Infatti oltre a ridurre i livelli di glucosio nel sangue, è in grado anche di migliorare la resistenza all’insulina a cui i diabetici devono regolarmente sottoporsi.

In generale sarebbe consigliato per tutti coloro che soffrono di diabete, di assumere sempre molta frutta e verdura fresca. Un’alimentazione di questo tipo, comprendente anche e soprattutto il pompelmo, riduce in modo significativo il diabete di tipo 2.

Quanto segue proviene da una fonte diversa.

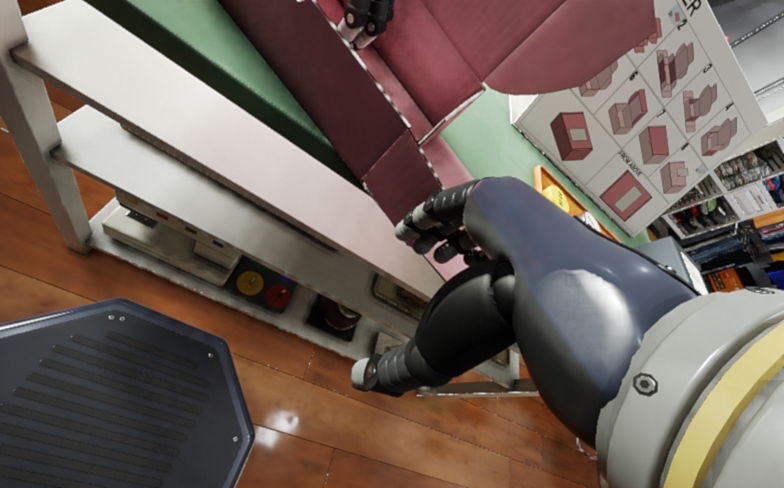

Naringenina: un Flavonoide Chiave

Il pompelmo è ricco di naringenina o naringina, un flavonoide amaricante dalle proprietà antiossidanti ed ipocolesterolemiche. Al pompelmo sono stati attribuiti moltissime proprietà, generalmente legate all’azione che i fitochimici in esso contenuto hanno dimostrato in alcuni studi pre-clinici.

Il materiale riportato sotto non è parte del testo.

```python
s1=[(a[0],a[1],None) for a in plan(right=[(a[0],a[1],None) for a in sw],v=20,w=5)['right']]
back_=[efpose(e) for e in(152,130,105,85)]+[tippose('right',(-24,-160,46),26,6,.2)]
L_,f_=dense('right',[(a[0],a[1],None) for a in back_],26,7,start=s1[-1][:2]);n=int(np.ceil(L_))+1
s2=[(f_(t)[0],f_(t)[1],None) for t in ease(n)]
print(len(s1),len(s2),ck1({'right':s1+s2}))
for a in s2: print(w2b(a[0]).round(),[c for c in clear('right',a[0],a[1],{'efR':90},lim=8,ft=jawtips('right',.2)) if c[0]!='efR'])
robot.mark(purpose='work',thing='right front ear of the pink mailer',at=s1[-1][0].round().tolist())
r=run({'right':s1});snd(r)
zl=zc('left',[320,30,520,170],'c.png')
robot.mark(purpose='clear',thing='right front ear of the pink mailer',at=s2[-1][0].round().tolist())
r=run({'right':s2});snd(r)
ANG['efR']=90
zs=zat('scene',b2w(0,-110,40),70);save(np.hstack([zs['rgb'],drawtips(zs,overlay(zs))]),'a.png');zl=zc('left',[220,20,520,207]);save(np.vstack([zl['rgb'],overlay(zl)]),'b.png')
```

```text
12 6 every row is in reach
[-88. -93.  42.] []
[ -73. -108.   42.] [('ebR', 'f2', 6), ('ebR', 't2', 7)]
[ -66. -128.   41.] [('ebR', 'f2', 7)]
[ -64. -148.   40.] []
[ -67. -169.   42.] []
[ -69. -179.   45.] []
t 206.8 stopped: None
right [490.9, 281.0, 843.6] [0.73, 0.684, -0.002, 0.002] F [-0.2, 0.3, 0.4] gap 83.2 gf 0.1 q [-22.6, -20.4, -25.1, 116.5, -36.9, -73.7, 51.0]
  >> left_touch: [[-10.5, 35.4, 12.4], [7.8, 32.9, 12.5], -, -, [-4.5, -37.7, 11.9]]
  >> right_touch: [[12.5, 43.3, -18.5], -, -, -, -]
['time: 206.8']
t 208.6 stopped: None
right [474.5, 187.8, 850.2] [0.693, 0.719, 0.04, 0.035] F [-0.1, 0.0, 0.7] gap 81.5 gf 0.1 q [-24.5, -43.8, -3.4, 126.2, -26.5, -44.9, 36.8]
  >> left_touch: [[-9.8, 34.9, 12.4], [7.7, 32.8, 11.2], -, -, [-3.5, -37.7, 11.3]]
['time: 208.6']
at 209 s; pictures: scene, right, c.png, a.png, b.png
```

La causa delle proprietà apparentemente benefiche del pompelmo sono, come dicevo precedentemente, i fitochimici in esso contenuto. Infatti, molti flavonoidi dietetici sono stati identificati come antidiabetici e possono ridurre il rischio di malattie croniche legate all’età.

Interazioni Farmacologiche

Nonostante i numerosi benefici, il pompelmo non è adatto a tutti. Il pompelmo è noto per interferire con l’assorbimento e il metabolismo di diversi farmaci. La causa principale è la naringenina, che inibisce l’enzima CYP3A4 nel fegato e nell’intestino tenue.

“L’effetto pompelmo” si riferisce alla capacità del succo di pompelmo e degli integratori (a base di succo di pompelmo ad es.) di interagire con un’ampia varietà di farmaci, aumentando o limitando la loro disponibilità nell’organismo. Dunque, aumenta la concentrazione plasmatica di simvastatina e lovastatina, di numerosi calcioantagonisti, degli antistamici e di moltissimi altri farmaci.

Farmaci che possono interagire con il pompelmo:

  • Statine (es. simvastatina, lovastatina, atorvastatina)
  • Calcio-antagonisti (es. verapamil, diltiazem)
  • Farmaci immunosoppressori (es. ciclosporina, tacrolimus)
  • Benzodiazepine (es. diazepam, triazolam)
  • Antidepressivi (es. sertralina)

Quando Evitare il Pompelmo

Il pompelmo non va considerato innocuo: le sue potenziali interazioni farmacologiche sono ben documentate e richiedono attenzione.

Quantità Consigliata

In assenza di controindicazioni, è possibile consumare mezzo o un intero pompelmo al giorno, pari a circa 150-250 g di polpa. Attenzione però alle spremute: quella di pompelmo può contenere la polpa di 2 o più frutti, con un impatto maggiore sulle interazioni farmacologiche.